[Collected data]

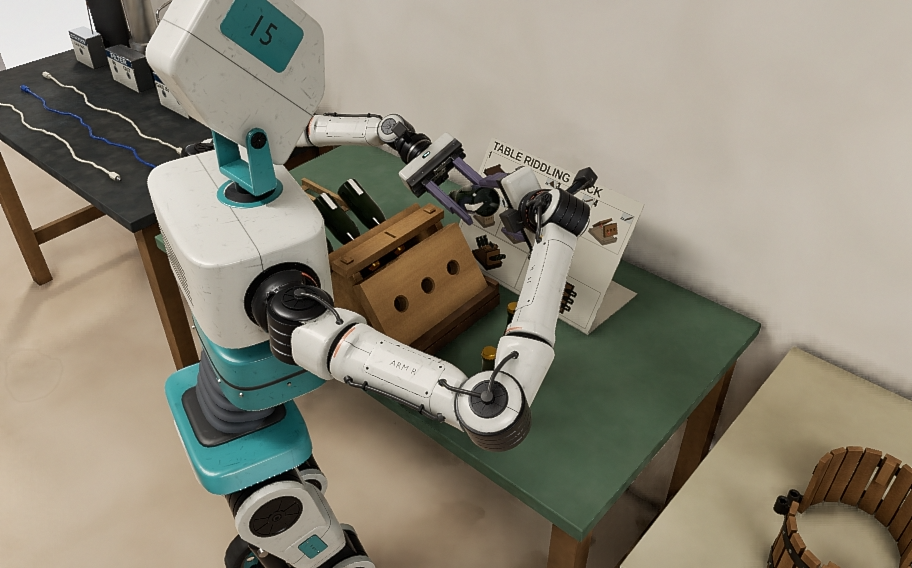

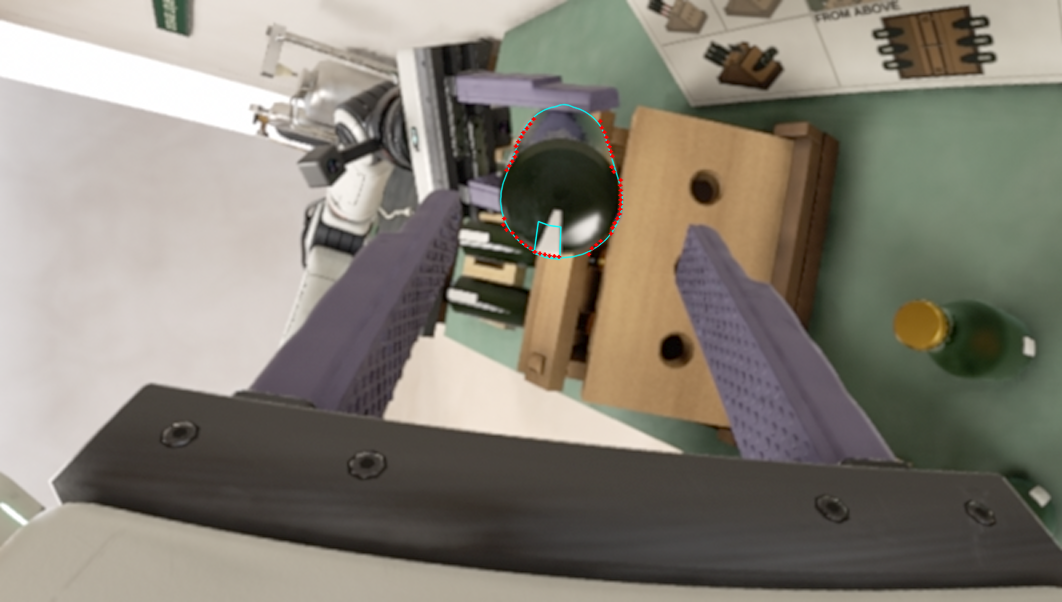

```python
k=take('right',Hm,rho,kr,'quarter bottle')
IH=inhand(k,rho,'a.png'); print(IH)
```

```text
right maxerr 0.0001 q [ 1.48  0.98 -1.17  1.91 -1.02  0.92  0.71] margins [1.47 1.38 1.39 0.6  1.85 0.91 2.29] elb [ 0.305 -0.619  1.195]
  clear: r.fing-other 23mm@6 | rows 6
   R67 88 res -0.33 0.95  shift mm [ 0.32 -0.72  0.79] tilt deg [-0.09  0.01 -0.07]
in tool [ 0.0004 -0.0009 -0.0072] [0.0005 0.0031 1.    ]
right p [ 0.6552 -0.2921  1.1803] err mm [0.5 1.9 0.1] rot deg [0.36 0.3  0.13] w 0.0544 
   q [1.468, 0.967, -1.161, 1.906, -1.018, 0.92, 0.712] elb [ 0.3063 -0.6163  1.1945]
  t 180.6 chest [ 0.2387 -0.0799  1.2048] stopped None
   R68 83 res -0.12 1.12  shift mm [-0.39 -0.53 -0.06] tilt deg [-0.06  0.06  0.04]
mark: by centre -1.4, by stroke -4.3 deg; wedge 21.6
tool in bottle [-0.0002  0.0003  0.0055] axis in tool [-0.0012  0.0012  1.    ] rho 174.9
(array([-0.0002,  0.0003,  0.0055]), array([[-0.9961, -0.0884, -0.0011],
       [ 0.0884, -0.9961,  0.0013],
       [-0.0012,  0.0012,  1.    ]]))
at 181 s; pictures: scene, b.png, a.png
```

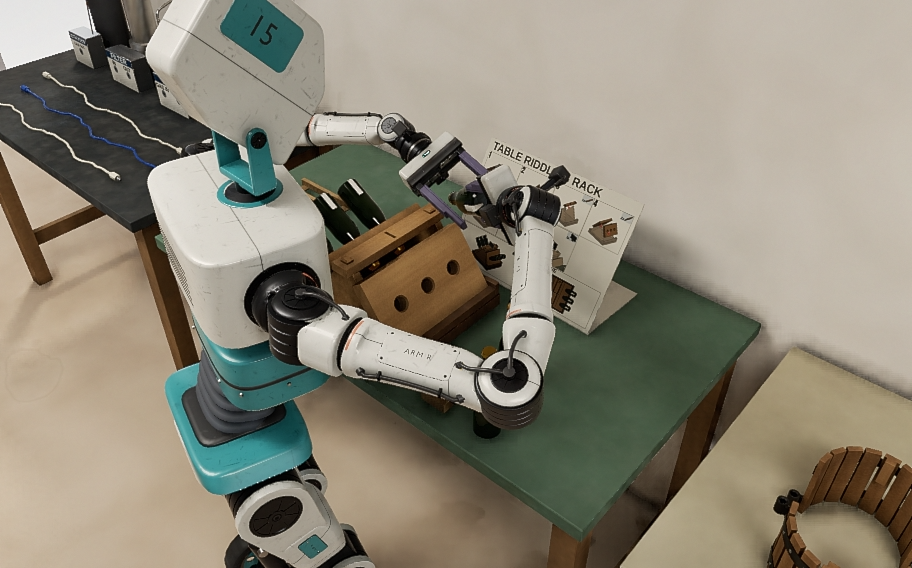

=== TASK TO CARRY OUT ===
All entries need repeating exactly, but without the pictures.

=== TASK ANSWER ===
```python
k=take('right',Hm,rho,kr,'quarter bottle')
IH=inhand(k,rho,'a.png'); print(IH)
```

```text
right maxerr 0.0001 q [ 1.48  0.98 -1.17  1.91 -1.02  0.92  0.71] margins [1.47 1.38 1.39 0.6  1.85 0.91 2.29] elb [ 0.305 -0.619  1.195]
  clear: r.fing-other 23mm@6 | rows 6
   R67 88 res -0.33 0.95  shift mm [ 0.32 -0.72  0.79] tilt deg [-0.09  0.01 -0.07]
in tool [ 0.0004 -0.0009 -0.0072] [0.0005 0.0031 1.    ]
right p [ 0.6552 -0.2921  1.1803] err mm [0.5 1.9 0.1] rot deg [0.36 0.3  0.13] w 0.0544 
   q [1.468, 0.967, -1.161, 1.906, -1.018, 0.92, 0.712] elb [ 0.3063 -0.6163  1.1945]
  t 180.6 chest [ 0.2387 -0.0799  1.2048] stopped None
   R68 83 res -0.12 1.12  shift mm [-0.39 -0.53 -0.06] tilt deg [-0.06  0.06  0.04]
mark: by centre -1.4, by stroke -4.3 deg; wedge 21.6
tool in bottle [-0.0002  0.0003  0.0055] axis in tool [-0.0012  0.0012  1.    ] rho 174.9
(array([-0.0002,  0.0003,  0.0055]), array([[-0.9961, -0.0884, -0.0011],
       [ 0.0884, -0.9961,  0.0013],
       [-0.0012,  0.0012,  1.    ]]))
at 181 s; pictures: scene, b.png, a.png
```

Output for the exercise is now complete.